ヒソカが持っていた携帯をカメリアに見えるように差し出してきた。

『これからボクはイルミと代わるから話しかけないであげてね❤』
「へ?」

イルミと代わるとはどういうことなのだろうか、状況は全くわからなかったが、そもそもヒソカの考えることはよくわからないのでとりあえず頷いた。

カタンッ

「誰かいるな。調べるぞ」

4人以外だれもいるはずのないアジトから物音がきこえフランクリンが立ち上がる。

「カメリアはここで待ってて♦」
「あ、はい....」
「ボノレノフは女を見張ってろ」
「OK」

そういうとヒソカとフランクリンは物音が聞こえた方に向かいカメリアの見張りにボノレノフが残った。
しかしすぐに2人とも戻ってき子供がすぐに消えたとのことだった。

「.........」
「ヒソカさ......あ。」

戻ってきたヒソカに声を掛けた瞬間、先程の物音の意味がわかり咄嗟に会話を止めた。
戻ってきたヒソカがイルミということに気づいたからだ。

「.........」
「.........」

ヒソカに顔を変えたイルミはカメリアの隣に黙って腰掛けた。
地味に視線が痛い。そういえばこの状況になったのもそもそもイルミの会話を盗み聞きしたのがバレて咄嗟に”空間転移(テレポーテーション)”したせいでもあった。
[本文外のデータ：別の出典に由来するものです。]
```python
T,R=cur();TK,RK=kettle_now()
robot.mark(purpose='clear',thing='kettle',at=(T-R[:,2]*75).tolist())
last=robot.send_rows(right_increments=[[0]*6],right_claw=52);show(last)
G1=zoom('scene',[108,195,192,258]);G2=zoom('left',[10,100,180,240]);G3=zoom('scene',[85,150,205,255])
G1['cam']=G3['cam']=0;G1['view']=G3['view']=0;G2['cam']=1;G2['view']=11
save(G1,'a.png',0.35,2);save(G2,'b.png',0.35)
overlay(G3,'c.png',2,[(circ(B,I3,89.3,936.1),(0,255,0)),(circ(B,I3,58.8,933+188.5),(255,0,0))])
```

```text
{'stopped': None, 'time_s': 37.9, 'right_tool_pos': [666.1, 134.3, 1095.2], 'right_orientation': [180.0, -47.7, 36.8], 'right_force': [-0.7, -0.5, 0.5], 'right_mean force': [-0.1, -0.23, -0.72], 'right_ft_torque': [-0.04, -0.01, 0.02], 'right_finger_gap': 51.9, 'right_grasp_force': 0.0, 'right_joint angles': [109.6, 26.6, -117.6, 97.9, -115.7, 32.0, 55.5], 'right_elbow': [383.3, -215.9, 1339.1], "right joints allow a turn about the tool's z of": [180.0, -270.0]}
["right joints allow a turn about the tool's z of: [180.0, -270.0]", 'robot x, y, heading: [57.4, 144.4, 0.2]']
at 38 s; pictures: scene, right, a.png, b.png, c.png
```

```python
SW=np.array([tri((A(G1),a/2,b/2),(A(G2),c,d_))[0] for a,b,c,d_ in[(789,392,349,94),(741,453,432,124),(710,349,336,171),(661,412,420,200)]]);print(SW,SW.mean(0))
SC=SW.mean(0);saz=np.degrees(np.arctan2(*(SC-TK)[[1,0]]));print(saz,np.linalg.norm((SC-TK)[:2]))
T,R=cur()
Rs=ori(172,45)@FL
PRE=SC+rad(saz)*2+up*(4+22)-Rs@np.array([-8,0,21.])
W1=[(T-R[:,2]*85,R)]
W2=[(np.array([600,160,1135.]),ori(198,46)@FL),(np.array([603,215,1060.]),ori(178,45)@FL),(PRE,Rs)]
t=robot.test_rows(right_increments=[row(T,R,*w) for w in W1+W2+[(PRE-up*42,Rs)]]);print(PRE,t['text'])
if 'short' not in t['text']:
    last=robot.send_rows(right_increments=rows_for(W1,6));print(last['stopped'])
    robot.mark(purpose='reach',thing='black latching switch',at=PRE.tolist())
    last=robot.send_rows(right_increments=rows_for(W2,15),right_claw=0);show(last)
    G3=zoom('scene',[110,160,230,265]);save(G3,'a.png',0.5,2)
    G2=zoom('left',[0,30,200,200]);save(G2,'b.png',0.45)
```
カメリアはイルミと離れた時のことを急に思いだしダラダラと冷や汗を流す。
カメリアが居た堪れなくなり小さくなっているとヒソカ兼イルミが先程のヒソカ同様に携帯の画面を見せるように小突いてきた。

『次会った時覚えてなよ』
「ヒッ」

画面を覗いてヒソカ兼イルミに目をやるとヒソカが絶対にしない蔑んだ目をしていた。
次会う時殺される。そう感じ取れるような文章と表情にカメリアはさらに居た堪れなくなってしまったのだった。